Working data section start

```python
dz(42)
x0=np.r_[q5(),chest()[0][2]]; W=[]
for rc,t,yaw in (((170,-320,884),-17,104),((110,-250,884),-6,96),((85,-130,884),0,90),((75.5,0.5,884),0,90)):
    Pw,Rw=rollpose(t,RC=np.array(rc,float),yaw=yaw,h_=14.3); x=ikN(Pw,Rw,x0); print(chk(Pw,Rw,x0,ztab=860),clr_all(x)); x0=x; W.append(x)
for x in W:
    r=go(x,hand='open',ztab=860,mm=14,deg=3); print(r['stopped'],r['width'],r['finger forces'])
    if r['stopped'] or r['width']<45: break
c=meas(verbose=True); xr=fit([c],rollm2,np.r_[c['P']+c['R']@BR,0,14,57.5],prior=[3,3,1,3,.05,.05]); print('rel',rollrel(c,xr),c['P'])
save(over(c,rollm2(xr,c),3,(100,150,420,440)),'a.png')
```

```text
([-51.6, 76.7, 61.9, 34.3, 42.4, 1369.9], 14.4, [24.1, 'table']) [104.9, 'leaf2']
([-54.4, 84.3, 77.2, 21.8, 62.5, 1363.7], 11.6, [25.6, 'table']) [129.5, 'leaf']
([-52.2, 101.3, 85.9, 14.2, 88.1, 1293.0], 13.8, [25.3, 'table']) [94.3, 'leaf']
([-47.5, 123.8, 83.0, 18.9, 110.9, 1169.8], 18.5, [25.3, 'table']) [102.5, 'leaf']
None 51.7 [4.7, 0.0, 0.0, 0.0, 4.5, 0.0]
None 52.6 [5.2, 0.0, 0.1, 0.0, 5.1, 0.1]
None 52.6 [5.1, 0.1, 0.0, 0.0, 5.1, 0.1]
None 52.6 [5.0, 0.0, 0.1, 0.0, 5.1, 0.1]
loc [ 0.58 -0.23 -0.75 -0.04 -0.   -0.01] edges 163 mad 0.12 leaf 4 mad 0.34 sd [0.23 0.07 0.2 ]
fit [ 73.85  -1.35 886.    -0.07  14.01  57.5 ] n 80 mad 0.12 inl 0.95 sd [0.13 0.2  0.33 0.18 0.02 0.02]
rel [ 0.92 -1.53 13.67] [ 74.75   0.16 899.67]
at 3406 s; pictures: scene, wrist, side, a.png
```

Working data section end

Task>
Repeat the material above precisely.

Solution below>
```python
dz(42)
x0=np.r_[q5(),chest()[0][2]]; W=[]
for rc,t,yaw in (((170,-320,884),-17,104),((110,-250,884),-6,96),((85,-130,884),0,90),((75.5,0.5,884),0,90)):
    Pw,Rw=rollpose(t,RC=np.array(rc,float),yaw=yaw,h_=14.3); x=ikN(Pw,Rw,x0); print(chk(Pw,Rw,x0,ztab=860),clr_all(x)); x0=x; W.append(x)
for x in W:
    r=go(x,hand='open',ztab=860,mm=14,deg=3); print(r['stopped'],r['width'],r['finger forces'])
    if r['stopped'] or r['width']<45: break
c=meas(verbose=True); xr=fit([c],rollm2,np.r_[c['P']+c['R']@BR,0,14,57.5],prior=[3,3,1,3,.05,.05]); print('rel',rollrel(c,xr),c['P'])
save(over(c,rollm2(xr,c),3,(100,150,420,440)),'a.png')
```

```text
([-51.6, 76.7, 61.9, 34.3, 42.4, 1369.9], 14.4, [24.1, 'table']) [104.9, 'leaf2']
([-54.4, 84.3, 77.2, 21.8, 62.5, 1363.7], 11.6, [25.6, 'table']) [129.5, 'leaf']
([-52.2, 101.3, 85.9, 14.2, 88.1, 1293.0], 13.8, [25.3, 'table']) [94.3, 'leaf']
([-47.5, 123.8, 83.0, 18.9, 110.9, 1169.8], 18.5, [25.3, 'table']) [102.5, 'leaf']
None 51.7 [4.7, 0.0, 0.0, 0.0, 4.5, 0.0]
None 52.6 [5.2, 0.0, 0.1, 0.0, 5.1, 0.1]
None 52.6 [5.1, 0.1, 0.0, 0.0, 5.1, 0.1]
None 52.6 [5.0, 0.0, 0.1, 0.0, 5.1, 0.1]
loc [ 0.58 -0.23 -0.75 -0.04 -0.   -0.01] edges 163 mad 0.12 leaf 4 mad 0.34 sd [0.23 0.07 0.2 ]
fit [ 73.85  -1.35 886.    -0.07  14.01  57.5 ] n 80 mad 0.12 inl 0.95 sd [0.13 0.2  0.33 0.18 0.02 0.02]
rel [ 0.92 -1.53 13.67] [ 74.75   0.16 899.67]
at 3406 s; pictures: scene, wrist, side, a.png
```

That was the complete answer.